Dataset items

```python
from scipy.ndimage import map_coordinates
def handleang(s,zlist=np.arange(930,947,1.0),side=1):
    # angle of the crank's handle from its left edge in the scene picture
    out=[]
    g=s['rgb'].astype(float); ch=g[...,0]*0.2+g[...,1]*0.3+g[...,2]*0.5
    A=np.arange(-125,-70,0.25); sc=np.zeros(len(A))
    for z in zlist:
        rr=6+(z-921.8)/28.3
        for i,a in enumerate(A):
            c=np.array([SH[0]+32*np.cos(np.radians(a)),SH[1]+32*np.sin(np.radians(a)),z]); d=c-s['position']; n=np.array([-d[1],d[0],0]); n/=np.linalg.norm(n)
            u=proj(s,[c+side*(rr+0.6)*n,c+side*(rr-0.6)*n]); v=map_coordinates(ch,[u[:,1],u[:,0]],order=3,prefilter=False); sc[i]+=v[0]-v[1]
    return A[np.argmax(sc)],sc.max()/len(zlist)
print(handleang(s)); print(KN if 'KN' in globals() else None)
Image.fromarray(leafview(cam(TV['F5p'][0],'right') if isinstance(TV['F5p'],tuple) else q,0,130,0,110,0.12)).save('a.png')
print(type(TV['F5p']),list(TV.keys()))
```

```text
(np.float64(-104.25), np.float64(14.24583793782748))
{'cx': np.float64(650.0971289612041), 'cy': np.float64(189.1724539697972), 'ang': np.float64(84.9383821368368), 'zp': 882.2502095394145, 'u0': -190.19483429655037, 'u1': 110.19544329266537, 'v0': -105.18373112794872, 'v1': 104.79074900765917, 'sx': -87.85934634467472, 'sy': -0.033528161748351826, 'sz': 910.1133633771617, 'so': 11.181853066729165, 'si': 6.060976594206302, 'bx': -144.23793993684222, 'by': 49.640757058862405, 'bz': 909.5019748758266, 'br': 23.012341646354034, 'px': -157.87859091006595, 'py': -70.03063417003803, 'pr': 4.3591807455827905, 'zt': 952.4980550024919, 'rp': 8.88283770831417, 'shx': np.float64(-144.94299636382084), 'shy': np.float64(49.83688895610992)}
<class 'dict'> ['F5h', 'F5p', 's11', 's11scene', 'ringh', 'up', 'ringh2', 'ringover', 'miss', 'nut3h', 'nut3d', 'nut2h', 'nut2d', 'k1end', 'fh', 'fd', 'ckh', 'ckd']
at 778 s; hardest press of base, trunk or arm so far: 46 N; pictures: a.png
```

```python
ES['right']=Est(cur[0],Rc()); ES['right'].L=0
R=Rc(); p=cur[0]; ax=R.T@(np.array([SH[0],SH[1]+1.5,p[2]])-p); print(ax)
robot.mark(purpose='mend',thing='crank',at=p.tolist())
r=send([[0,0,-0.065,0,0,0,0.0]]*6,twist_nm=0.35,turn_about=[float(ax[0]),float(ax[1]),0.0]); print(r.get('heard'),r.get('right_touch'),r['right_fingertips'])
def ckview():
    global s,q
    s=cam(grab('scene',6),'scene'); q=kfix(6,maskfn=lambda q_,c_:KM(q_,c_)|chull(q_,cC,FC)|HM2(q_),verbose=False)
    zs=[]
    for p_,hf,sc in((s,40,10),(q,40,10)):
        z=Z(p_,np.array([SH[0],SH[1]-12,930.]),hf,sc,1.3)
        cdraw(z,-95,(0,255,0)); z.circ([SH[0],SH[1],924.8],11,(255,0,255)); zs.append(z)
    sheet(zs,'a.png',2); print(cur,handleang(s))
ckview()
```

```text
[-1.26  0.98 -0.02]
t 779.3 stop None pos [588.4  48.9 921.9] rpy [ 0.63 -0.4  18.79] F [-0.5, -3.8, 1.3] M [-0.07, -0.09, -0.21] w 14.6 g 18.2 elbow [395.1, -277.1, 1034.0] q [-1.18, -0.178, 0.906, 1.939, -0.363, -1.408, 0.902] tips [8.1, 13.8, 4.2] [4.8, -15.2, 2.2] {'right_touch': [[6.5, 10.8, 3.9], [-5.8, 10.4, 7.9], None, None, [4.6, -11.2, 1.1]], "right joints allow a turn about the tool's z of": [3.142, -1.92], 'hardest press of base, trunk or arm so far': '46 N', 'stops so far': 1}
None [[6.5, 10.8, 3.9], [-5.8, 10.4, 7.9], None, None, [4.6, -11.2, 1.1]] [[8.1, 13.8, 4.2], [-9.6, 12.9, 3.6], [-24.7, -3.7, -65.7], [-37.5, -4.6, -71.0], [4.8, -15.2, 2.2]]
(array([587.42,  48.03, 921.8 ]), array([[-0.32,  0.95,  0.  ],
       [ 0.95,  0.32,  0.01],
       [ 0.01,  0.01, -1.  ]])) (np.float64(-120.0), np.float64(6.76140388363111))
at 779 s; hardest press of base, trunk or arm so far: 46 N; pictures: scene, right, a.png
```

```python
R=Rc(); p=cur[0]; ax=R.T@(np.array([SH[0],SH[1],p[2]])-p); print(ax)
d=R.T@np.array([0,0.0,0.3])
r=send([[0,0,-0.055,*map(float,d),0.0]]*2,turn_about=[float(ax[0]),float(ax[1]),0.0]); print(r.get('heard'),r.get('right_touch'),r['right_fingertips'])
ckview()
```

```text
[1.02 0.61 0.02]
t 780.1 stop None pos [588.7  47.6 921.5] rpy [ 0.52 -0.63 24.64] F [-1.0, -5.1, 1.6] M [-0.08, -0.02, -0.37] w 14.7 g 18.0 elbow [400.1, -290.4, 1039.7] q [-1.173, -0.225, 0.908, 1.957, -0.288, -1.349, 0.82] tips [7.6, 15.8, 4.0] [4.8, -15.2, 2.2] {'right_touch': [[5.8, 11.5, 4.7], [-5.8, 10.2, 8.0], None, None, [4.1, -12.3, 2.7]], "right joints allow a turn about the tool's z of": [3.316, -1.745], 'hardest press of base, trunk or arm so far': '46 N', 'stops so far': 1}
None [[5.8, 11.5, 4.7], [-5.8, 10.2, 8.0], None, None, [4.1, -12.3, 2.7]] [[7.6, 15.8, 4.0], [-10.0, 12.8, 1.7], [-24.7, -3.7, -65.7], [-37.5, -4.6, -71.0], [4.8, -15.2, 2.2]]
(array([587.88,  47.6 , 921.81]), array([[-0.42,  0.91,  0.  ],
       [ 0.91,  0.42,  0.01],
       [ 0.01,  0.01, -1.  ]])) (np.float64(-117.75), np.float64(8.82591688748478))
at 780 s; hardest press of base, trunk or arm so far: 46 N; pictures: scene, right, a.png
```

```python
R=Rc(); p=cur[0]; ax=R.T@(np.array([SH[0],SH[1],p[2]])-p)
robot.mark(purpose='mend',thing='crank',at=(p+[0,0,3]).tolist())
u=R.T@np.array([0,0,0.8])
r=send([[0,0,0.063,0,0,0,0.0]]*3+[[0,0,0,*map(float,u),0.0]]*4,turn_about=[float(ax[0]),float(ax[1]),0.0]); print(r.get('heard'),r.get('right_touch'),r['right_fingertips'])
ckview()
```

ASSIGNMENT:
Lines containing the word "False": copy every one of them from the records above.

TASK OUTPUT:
            u=proj(s,[c+side*(rr+0.6)*n,c+side*(rr-0.6)*n]); v=map_coordinates(ch,[u[:,1],u[:,0]],order=3,prefilter=False); sc[i]+=v[0]-v[1]
    s=cam(grab('scene',6),'scene'); q=kfix(6,maskfn=lambda q_,c_:KM(q_,c_)|chull(q_,cC,FC)|HM2(q_),verbose=False)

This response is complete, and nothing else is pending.